Snowden says he'd like to return to Geneva. Edward Snowden has made a public appeal for Switzerland to grant him asylum, saying he would like to return to live in Geneva, where he once worked undercover for the Central Intelligence Agency.

The question is whether or not the massive disclosures have hurt America's ability to spy against foreign nations. You said well, it's unavoidable and it was a mere "inconvenience." Then you said that it's not really useful anyway.

The point is simple:

Everyone knew America was spying. The Snowden disclosures didn't change that. The only difference is, people have an idea of how they're spying. Compromising computers, siphoning data from under-sea cables, and grabbing phone data. Of those, the only one likely not known was the under-sea cables, and that one is bypassed with End-to-End encryption, something that should've been standard to begin with.

In hurting their ability to spy on American citizens, yes, they hurt their ability to spy on foreign nations as well. A small price to pay to help keep us free from surveillance by our own Government.

Then you said, well, making these programs useless was giving us a chance to vote. That's the height of double-talk. If I think that the government should be allowed to spy on foreign government, then what button do I press to make all the disclosures secret again? He took that choice away.

Current disclosures won't become secret again, this is true. However, by giving us a voice, we can decide how far we're willing to go, who we're willing to spy on, and how that information would be used against them. After-all, we are held responsible for what our government does because we're the ones who elected them. We have a responsibility, and indeed a right, to know what they're doing in our name.

If you "seize" a set of electronic data by putting it on another computer, then does this really constitute a seizure if no one looks at it?

Yes. If I go to your house and steal all your mail, it's still stolen, regardless if I know the content of the message.
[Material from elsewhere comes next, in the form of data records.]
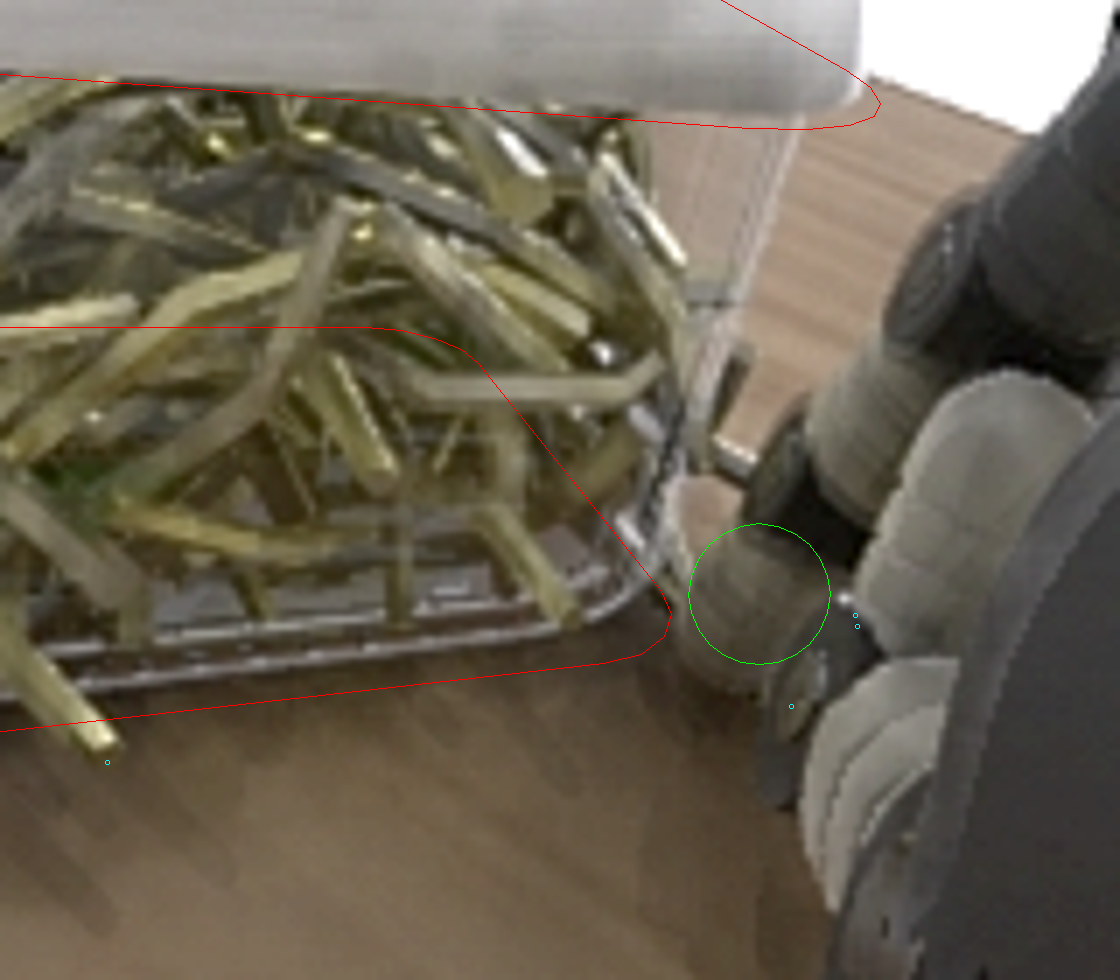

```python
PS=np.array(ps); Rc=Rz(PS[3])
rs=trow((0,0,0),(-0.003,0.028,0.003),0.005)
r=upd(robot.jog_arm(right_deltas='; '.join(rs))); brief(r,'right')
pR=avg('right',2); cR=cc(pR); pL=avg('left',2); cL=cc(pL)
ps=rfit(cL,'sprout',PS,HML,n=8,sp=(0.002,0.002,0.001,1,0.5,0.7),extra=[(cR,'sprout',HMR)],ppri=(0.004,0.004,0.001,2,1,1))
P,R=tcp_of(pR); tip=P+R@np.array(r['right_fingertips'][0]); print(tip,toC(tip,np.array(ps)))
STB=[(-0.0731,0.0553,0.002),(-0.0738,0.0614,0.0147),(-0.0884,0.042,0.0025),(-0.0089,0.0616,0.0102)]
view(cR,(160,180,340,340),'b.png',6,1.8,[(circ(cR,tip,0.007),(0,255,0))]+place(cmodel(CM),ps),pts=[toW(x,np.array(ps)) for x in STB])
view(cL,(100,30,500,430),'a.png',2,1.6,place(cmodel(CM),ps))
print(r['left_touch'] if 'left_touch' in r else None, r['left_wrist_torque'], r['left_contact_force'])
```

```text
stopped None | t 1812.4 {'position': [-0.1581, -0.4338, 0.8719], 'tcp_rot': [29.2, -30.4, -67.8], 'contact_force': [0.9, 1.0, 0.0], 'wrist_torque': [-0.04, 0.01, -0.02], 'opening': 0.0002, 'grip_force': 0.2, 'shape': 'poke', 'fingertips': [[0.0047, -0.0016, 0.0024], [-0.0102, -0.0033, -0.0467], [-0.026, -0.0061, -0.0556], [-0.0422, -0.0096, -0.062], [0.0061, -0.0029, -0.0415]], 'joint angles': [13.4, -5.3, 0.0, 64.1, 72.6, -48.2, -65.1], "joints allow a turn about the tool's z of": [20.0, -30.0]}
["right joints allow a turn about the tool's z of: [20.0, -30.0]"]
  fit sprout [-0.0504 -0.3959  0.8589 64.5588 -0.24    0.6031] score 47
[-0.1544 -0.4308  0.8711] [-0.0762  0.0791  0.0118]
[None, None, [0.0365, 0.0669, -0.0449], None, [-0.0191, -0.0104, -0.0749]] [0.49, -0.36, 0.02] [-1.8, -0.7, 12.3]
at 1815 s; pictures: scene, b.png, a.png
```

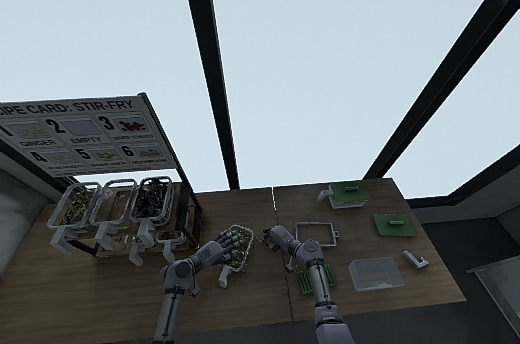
Or would you be ok with the Government taking your physical mail, so long as they "promise" not to look at it?

Because there is no expectation that the fact of the conversation never happened.

Here's a bit of a write-up that talks about just how much information can be gleamed from analyzing this "meta-data", even without knowing the exact contents of the phone conversation:

http://www.makeuseof.com/tag/can-government-security-agencies-tell-phones-metadata/

If you think that level of detail shouldn't be protected... well, that's certainly your choice. Personally, I feel like if you're able to tell that much information from simply "meta-data", then it very well needs to be protected.

If cops can't search your car without a warrant, why the hell are people ok with the Government searching through your personal life without one?

You conclude with this statement that it's a dragnet seizure against all US citizens. No, it's not. You have no link to anything.

What would you call it then, out of curiosity?